Businesses rally against stock option plan

Companies opposed to mandatory stock option expensing descend on Capitol Hill to warn that "start-up companies are being threatened."

Declan McCullagh Former Senior Writer
Declan McCullagh is the chief political correspondent for CNET. You can e-mail him or follow him on Twitter as declanm. Declan previously was a reporter for Time and the Washington bureau chief for Wired and wrote the Taking Liberties section and Other People's Money column for CBS News' Web site.
Declan McCullagh
3 min read
Businesses opposed to mandatory stock option expensing descended on Capitol Hill on Wednesday to warn that such a requirement might cost jobs and unfairly harm start-up companies.

Art Coviello, RSA Security's chief executive, told a House Financial Services subcommittee that "the mandatory expensing of all employee stock options is without any clear or generally accepted accounting rationale. (It) will destroy broad-based plans as we know them and the productivity, innovation and economic growth they generate."

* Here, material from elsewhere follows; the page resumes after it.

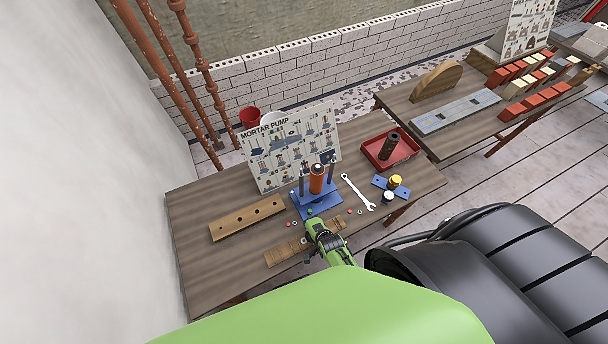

More than 80 percent of RSA's employees received stock options in the last four years, and three-quarters of those options were granted to employees who were not corporate officers or directors, Coviello said.

Coviello and the other industry representatives who testified urged Congress to block a proposal expected from the Financial Accounting Standards Board (FASB) later this month. They said the FASB, a 21-year-old private body that sets expensing rules, is likely to require companies to expense employee stock options, using a controversial formula.

While this may seem like an arcane dispute only an accountant or tax lawyer could appreciate, stock options have become part of the Silicon Valley culture over the last 20 years. Companies view them as a way to retain loyal employees who will work harder as co-owners of the firm. And they dangle the enticing prospect of wealth: One book published last year estimated that nonexecutive workers at the top 100 Internet companies made an average of $425,000 in stock option profits between 1994 and July 2002.

When employees cash in stock options, they dilute the value of existing shares, making each one worth a tiny bit less. The FASB is expected to require companies to treat exercises of stock options as expenses, which would mean that they would report reduced profits to shareholders. Such an expensing requirement would mean that start-up companies would be less likely to grant options to new employees in the first place.

That's not a terrible outcome, according to some FASB backers, like Harvard University economics professor Robert Merton, a Nobel laureate who testified Wednesday. "I find it rather difficult to accept the prospect that the financial accounting treatment of expensing options will have a profound effect on this nation's economic prosperity," Merton said. To do otherwise, he said, would be to continue "a deliberate accounting distortion."

Business representatives are lending their support to a bill called the Stock Option Accounting Reform Act, which would essentially prevent federal securities regulators from recognizing any FASB decision. It would, however, require the expensing of stock options granted to a company's CEO and four other top executives, if the company had annual revenue of at least $25 million. Backing the measure are legislators representing Silicon Valley.

Mark Heesen, president of the National Venture Capital Association, said "our country's small, start-up companies are being threatened by the Financial Accounting Standards Board's quest to unilaterally mandate the expensing of employee stock options.

"International convergence of accounting standards such as mandatory expensing will touch the U.S. and Europe, not China and India, where, we fear, accounting standards more supportive of stock options will drive more highly skilled jobs offshore."

The prospects for the bill's enactment, however, seem uncertain. Key senators have expressed their reluctance to interfere with FASB's decisions.

Microsoft announced last July that it would no longer give new employees stock option grants. Rather, it would give them outright grants of stock that would vest over a period of years in much the same way that stock options do.